Sebuah video kontroversial yang diunggah di akun media sosial Presiden Amerika Serikat Donald Trump telah menjadi pemberitaan utama setelah memicu kritik luas karena menampilkan eks Presiden Barack Obama dan ekspresi mantan Ibu Negara Michelle Obama ditampilkan sebagai kera. Video ini sebelumnya diposting di platform Truth Social yang dimiliki oleh Trump dan menimbulkan kecaman dari berbagai pihak, termasuk dari Partai Republik sendiri, yang menilai visual tersebut merendahkan dan mendekati praktek dehumanisasi terhadap warga keturunan Afrika. Meskipun Gedung Putih awalnya membela unggahan tersebut, namun unggahan tersebut akhirnya ditarik setelah 12 jam diposting saat Trump mengetahui isinya dan segera memerintahkan untuk menurunkannya.

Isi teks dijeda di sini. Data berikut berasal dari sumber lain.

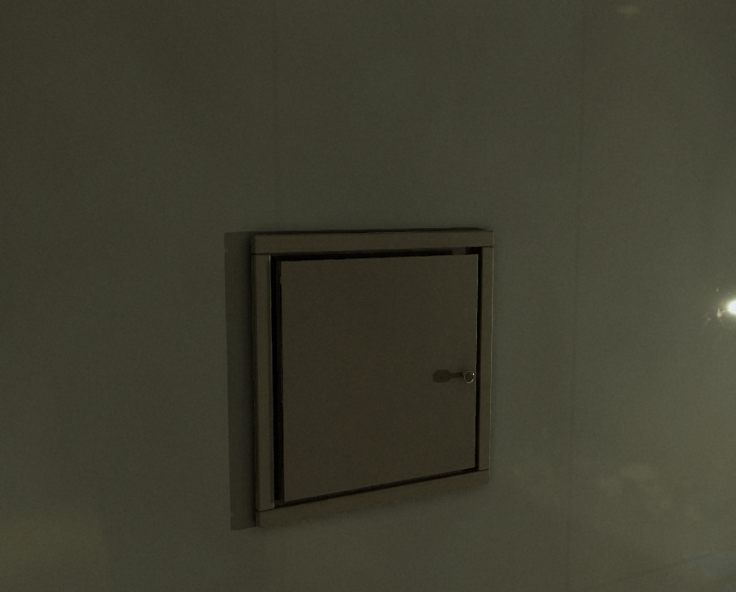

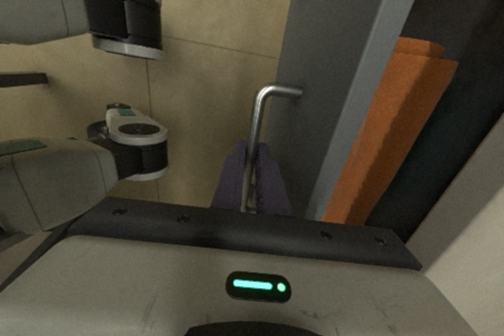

Kritik terhadap video tersebut tidak hanya datang dari Partai Demokrat, tetapi juga dari internal Partai Republik. Senator Republik, Tim Scott, yang juga merupakan sekutu dekat Trump dan berkulit hitam, mengecam unggahan tersebut sebagai hal yang sangat rasis. Beberapa anggota parlemen Partai Republik bahkan secara terang-terangan meminta Trump untuk meminta maaf dan menghapus video tersebut. Sebelum dihapus, juru bicara Gedung Putih mengklaim bahwa video berasal dari meme internet yang memperlihatkan Trump sebagai Raja Hutan, menggunakan lagu dari musikal Disney.

Kontroversi ini menjadi sebuah cermin bagi retorika rasial yang seringkali dielu-elukan oleh Trump. Ia telah mempromosikan teori konspirasi tentang Obama dan melakukan beberapa pernyataan rasis yang memicu kegemparan di masyarakat. Trump juga memiliki rekam jejak kontroversi terkait rasisme, seperti pernyataannya yang menyebut warga Somalia sebagai “sampah” dan menyebut sejumlah negara berkembang sebagai “negara-negara sampah”. Meskipun kontroversi video ini dihapus, namun hal ini menunjukkan pentingnya protokol internal Gedung Putih terkait komunikasi media sosial presiden, yang akan berdampak pada berbagai aspek termasuk pasar dan hubungan internasional.